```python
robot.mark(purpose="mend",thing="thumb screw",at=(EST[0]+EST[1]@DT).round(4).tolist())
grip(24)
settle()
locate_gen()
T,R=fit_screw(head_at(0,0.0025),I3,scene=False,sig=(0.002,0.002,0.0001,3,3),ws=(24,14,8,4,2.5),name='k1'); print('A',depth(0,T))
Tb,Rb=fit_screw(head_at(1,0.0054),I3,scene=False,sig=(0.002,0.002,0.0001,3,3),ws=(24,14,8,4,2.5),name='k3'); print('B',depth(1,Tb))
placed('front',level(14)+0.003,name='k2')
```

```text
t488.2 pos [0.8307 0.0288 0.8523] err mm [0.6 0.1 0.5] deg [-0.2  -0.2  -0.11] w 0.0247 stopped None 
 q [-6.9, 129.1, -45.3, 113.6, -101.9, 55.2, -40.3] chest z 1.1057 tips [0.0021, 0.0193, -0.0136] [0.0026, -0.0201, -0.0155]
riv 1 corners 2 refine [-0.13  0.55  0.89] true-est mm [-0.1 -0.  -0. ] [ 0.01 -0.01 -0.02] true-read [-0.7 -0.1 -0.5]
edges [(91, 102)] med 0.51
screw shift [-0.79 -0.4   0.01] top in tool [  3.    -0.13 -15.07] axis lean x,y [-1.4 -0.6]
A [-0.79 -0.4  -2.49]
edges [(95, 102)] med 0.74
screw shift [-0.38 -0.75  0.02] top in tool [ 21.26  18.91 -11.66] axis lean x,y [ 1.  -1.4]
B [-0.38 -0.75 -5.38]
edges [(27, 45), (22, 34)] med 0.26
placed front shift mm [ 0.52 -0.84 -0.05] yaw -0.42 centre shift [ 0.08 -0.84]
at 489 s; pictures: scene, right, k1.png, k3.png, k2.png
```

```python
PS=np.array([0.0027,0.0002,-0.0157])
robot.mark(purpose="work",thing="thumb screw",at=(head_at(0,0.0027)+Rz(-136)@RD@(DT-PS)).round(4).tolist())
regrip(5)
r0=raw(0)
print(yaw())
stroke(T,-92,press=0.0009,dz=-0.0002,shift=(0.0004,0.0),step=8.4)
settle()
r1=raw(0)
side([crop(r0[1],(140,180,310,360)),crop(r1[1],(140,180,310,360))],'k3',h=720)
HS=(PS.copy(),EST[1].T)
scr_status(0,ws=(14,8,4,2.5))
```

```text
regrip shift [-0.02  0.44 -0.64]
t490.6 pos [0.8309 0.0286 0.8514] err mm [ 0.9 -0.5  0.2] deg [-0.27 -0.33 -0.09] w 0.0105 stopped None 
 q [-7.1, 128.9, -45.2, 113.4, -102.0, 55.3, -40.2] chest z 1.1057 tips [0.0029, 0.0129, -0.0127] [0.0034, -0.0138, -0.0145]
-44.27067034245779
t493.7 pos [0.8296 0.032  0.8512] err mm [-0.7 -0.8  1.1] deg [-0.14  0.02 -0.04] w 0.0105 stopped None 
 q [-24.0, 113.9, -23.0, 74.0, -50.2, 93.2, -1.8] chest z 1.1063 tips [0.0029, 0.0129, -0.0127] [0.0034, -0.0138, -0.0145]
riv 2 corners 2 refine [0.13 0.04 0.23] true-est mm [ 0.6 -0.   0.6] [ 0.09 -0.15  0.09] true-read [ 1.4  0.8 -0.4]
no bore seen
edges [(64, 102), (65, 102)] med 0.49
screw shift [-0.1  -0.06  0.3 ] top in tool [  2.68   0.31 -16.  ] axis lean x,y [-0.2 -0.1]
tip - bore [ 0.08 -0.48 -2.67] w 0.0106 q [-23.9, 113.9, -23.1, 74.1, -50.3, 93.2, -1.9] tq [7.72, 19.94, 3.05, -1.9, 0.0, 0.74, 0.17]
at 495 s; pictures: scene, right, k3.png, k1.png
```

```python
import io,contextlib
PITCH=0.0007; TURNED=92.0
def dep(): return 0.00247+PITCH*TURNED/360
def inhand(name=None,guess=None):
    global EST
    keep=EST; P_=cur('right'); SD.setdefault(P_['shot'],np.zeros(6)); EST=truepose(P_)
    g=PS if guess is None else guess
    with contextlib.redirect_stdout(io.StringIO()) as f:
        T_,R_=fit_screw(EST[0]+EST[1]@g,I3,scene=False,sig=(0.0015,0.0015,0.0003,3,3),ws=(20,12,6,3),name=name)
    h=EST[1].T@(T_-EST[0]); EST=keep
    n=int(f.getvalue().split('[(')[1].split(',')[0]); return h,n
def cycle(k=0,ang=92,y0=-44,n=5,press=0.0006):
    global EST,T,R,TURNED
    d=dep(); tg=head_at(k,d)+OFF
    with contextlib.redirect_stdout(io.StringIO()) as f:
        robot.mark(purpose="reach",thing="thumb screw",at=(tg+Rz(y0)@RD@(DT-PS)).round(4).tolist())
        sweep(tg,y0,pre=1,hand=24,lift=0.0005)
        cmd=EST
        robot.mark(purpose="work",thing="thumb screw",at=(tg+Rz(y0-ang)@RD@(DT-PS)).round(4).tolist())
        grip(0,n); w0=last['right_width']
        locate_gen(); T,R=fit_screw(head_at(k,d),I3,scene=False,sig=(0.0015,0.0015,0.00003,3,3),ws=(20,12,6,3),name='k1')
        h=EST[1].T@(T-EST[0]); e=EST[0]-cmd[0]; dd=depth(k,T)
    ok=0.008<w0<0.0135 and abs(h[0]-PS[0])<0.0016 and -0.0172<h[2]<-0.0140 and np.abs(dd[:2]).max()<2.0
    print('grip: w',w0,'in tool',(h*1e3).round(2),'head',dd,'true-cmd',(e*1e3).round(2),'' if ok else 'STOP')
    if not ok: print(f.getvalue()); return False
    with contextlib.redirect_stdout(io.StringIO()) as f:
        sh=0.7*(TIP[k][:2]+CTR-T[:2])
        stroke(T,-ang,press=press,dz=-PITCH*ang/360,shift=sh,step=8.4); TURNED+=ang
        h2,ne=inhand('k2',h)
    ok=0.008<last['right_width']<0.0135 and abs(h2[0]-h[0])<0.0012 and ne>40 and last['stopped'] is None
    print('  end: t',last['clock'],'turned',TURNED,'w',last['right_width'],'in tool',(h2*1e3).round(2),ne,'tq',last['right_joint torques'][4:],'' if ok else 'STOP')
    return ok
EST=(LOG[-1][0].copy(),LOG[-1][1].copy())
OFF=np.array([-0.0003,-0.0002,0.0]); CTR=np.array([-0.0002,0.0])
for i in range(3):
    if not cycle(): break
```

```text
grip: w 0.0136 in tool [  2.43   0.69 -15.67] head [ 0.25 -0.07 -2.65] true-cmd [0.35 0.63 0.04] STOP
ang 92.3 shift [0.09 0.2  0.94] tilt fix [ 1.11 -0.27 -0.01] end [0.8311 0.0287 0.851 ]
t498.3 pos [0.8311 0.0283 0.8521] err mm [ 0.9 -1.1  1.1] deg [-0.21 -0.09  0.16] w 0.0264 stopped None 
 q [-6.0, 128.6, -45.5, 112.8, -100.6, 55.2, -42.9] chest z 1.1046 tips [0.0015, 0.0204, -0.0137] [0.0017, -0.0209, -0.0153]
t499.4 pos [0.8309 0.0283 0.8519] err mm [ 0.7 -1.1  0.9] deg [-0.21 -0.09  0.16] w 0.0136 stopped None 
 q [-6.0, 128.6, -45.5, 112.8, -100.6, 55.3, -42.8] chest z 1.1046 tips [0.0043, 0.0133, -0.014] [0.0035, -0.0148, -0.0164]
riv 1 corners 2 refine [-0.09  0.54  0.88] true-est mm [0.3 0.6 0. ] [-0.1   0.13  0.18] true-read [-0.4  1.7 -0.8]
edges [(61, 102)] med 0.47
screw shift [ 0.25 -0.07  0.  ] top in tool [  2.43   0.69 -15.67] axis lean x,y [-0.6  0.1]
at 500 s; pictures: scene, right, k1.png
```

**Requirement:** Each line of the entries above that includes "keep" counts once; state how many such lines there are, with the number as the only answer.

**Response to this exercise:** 2